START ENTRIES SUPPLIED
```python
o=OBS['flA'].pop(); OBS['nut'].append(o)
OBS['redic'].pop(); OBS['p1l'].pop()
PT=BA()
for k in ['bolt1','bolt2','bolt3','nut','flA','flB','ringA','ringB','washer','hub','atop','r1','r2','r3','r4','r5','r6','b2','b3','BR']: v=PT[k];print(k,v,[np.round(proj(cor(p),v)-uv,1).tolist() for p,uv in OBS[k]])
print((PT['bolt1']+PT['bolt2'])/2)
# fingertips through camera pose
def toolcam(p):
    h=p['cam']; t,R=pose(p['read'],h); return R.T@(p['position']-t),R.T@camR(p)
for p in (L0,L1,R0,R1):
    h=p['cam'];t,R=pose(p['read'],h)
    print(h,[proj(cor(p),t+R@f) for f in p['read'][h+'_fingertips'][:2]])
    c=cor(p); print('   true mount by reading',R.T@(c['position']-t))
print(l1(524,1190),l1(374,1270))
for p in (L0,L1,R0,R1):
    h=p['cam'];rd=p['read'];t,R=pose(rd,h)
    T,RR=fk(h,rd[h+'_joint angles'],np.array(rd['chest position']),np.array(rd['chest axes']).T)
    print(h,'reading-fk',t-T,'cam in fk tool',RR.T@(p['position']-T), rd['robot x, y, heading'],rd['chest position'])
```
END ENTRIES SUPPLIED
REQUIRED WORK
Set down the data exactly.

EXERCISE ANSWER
```python
o=OBS['flA'].pop(); OBS['nut'].append(o)
OBS['redic'].pop(); OBS['p1l'].pop()
PT=BA()
for k in ['bolt1','bolt2','bolt3','nut','flA','flB','ringA','ringB','washer','hub','atop','r1','r2','r3','r4','r5','r6','b2','b3','BR']: v=PT[k];print(k,v,[np.round(proj(cor(p),v)-uv,1).tolist() for p,uv in OBS[k]])
print((PT['bolt1']+PT['bolt2'])/2)
# fingertips through camera pose
def toolcam(p):
    h=p['cam']; t,R=pose(p['read'],h); return R.T@(p['position']-t),R.T@camR(p)
for p in (L0,L1,R0,R1):
    h=p['cam'];t,R=pose(p['read'],h)
    print(h,[proj(cor(p),t+R@f) for f in p['read'][h+'_fingertips'][:2]])
    c=cor(p); print('   true mount by reading',R.T@(c['position']-t))
print(l1(524,1190),l1(374,1270))
for p in (L0,L1,R0,R1):
    h=p['cam'];rd=p['read'];t,R=pose(rd,h)
    T,RR=fk(h,rd[h+'_joint angles'],np.array(rd['chest position']),np.array(rd['chest axes']).T)
    print(h,'reading-fk',t-T,'cam in fk tool',RR.T@(p['position']-T), rd['robot x, y, heading'],rd['chest position'])
```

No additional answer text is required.